Huntingdon is a National Hunt venue situated in Brampton, close to Huntingdon in Cambridgeshire.
It actually sits on a site called ‘Brampton Racecourse’, an important area and a biological site of special interest. The site is within the flood plain of Alconbury Brook and contains many species.
Over on the race track, the most notable event to take place is the Peterborough Chase, a Grade 2 race in December.
- Address – Huntingdon Racecourse, Brampton, Huntingdon, Cambridgeshire, PE28 4NL.
- Owner – The Jockey Club.
- TV Station – Racing TV.
- Type – National Hunt.
- Surface – Turf.
Relatively strangely for a jumps course, Huntingdon is a pretty basic oval. It is right-handed, pretty flat and features easy bends. It often proves to be quite quick, though is around one and a half miles in length.
Each circuit features nine fences, and while the course is easy enough underneath, some of the obstacles can be rather challenging. What was the water jump here has been filled in and now features Astroturf.

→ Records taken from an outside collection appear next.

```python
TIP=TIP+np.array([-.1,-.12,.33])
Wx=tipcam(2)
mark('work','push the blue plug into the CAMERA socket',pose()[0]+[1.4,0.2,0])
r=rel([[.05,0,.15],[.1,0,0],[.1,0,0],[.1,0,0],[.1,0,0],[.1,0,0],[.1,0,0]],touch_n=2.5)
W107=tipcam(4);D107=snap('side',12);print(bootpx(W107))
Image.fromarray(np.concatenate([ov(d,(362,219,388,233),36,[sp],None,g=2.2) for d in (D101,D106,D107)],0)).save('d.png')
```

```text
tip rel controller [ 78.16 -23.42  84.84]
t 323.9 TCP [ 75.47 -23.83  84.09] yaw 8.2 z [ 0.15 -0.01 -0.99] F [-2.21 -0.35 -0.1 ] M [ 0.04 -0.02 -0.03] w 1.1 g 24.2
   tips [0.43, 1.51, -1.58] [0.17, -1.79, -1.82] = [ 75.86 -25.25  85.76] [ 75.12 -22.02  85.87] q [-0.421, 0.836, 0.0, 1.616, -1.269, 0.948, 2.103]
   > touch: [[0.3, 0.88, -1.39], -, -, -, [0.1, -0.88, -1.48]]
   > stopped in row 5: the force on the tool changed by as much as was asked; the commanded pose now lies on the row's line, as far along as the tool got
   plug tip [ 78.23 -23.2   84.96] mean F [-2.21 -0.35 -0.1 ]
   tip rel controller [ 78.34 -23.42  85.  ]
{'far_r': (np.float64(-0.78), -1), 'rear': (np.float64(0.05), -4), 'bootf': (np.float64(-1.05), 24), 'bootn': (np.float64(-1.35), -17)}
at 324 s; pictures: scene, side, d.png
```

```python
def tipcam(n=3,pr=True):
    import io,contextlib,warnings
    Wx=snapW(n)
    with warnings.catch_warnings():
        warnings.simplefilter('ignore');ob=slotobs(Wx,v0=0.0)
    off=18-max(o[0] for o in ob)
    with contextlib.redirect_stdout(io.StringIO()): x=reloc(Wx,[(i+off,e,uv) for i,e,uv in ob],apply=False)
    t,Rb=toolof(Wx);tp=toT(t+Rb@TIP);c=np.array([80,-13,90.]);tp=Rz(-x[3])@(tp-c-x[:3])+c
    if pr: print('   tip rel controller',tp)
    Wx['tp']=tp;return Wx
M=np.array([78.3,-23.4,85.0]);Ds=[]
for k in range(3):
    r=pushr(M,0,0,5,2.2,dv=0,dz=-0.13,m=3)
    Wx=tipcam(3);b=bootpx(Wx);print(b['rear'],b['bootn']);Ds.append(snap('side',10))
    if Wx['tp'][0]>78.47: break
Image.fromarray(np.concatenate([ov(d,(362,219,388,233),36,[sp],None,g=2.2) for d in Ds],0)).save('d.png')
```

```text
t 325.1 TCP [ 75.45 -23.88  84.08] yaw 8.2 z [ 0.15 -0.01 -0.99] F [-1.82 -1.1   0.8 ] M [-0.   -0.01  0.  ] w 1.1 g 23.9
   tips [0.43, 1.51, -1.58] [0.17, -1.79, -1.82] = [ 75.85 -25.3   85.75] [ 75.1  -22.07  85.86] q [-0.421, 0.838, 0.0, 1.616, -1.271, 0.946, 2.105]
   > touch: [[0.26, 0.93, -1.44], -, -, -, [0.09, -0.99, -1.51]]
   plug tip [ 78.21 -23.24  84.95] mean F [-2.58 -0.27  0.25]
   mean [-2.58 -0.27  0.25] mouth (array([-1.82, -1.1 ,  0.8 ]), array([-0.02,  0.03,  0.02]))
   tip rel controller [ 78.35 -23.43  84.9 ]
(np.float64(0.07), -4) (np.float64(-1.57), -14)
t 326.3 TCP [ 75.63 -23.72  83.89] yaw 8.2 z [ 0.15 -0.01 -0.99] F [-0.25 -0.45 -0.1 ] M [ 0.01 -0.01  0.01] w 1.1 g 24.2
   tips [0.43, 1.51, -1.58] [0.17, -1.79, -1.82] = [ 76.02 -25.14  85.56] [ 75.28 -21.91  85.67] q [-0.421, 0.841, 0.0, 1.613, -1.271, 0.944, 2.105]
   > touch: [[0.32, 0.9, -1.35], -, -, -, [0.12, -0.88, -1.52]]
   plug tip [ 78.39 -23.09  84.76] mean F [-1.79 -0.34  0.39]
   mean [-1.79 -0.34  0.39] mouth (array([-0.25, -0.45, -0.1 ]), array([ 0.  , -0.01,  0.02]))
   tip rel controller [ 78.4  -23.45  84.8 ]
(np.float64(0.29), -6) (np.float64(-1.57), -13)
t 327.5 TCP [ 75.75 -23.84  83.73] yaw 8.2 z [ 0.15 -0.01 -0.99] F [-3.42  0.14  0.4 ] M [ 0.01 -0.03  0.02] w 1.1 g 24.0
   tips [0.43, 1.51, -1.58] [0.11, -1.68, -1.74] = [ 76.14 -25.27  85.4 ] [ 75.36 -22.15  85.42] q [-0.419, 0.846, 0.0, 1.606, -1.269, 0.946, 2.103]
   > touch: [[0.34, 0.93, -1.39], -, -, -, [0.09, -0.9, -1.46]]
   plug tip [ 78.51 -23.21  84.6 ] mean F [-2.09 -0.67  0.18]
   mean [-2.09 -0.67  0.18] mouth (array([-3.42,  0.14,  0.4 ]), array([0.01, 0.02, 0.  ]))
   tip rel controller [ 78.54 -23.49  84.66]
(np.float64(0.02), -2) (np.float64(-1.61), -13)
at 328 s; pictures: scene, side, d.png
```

Overall, speed is favoured more than stamina, so look out for those horses with fine speed figures as they can win races between obstacles, though of course when the ground is particularly soft then stamina will come into play.
Jockeys agree that Huntingdon rides very quick in the main, and given that it does tend to attract some horses from the Flat from nearby Newmarket, it is ideally situated.
With that, the form doesn’t always translate well to other tracks, but as a punter just be aware of what skills are needed around here on ground better than heavy.
A ‘racier’ type is needed as those long-striding, big and heavy jumps horses can find things a little too quick.
Visiting Huntingdon Racecourse
Most people visiting Huntingdon are taken by the relaxed atmosphere, something more common in racing away from the major venues such as Ascot.
Casual clothing is the order of the day for the most part, especially in the main enclosure and away from the hospitality areas, while those working at the track are known to make everyone welcome.
How to Get to Huntingdon Racecourse
The racecourse sits only a half-mile from the A14, with those visiting coming off at junction 22. The A14 can be accessed easily from the A1, M1, M11 and the M6.
Peterborough is just 20 miles north up the A1(M), Cambridge is 24 miles south-east on the A14, Northampton is a 36-mile drive to the west using the A45 and A14 while even London and Birmingham are within reach, being 66 miles and 78 miles away respectively.
Once at the track, racegoers can avail themselves of free on-site parking.
Where to Stay
Although there are rooms available in and around the Huntingdon area, much like race days at Newmarket many people choose to stay in Cambridge which is very close by.
Huntingdon Racecourse Fixtures
|Sunday||10th Dec 2023||Afternoon||Jump / Turf|
Best Races at Huntingdon
Huntingdon is famous for its Peterborough Chase, though there are some other decent races staged at the track.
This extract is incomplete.